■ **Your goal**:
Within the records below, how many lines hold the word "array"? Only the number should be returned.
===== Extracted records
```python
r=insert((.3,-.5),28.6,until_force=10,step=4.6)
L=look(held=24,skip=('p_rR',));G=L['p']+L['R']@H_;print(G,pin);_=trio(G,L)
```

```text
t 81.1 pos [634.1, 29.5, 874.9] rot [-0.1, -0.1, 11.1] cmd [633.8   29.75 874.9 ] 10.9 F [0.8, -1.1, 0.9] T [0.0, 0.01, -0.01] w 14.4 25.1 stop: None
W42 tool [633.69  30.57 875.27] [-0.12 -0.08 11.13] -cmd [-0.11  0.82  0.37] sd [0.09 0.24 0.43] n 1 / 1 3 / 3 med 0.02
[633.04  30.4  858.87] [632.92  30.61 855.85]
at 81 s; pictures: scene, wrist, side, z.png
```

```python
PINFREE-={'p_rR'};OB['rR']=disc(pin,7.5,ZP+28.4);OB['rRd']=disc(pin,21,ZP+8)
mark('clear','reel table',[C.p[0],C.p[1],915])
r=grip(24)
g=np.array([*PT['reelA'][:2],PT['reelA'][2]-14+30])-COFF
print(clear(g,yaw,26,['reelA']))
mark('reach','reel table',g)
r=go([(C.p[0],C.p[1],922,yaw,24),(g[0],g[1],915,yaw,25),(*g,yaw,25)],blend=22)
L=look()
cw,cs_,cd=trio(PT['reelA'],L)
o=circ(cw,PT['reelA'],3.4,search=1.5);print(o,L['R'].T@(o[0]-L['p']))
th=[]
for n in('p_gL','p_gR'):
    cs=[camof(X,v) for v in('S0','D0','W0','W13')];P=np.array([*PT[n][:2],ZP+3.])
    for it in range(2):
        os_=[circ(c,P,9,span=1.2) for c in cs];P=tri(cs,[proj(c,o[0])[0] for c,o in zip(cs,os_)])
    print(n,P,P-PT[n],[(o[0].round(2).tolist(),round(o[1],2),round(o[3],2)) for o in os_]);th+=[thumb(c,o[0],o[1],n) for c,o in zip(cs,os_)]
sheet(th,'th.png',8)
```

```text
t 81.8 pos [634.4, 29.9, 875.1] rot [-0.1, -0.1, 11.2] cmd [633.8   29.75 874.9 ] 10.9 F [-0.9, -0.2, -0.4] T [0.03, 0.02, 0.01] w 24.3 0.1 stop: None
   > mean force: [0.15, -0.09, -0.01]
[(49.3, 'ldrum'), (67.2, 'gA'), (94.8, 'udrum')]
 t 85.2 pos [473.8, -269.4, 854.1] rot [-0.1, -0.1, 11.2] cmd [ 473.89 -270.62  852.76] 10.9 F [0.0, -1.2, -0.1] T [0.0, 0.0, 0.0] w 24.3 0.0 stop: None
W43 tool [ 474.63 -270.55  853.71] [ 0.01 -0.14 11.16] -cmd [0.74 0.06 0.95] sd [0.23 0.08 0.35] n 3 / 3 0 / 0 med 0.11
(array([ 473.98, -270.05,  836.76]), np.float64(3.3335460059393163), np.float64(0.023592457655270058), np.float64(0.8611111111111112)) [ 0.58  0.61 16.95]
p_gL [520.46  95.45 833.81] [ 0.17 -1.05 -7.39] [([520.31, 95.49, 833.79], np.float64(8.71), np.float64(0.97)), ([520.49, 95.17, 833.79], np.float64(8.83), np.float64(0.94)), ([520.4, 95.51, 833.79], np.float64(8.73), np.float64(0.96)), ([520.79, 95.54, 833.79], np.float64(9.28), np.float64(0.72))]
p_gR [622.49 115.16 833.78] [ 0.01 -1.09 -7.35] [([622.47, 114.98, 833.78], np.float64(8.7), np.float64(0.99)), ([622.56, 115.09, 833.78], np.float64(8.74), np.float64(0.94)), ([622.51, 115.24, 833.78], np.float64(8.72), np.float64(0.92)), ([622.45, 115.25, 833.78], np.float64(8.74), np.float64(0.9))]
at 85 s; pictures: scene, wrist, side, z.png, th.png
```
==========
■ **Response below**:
3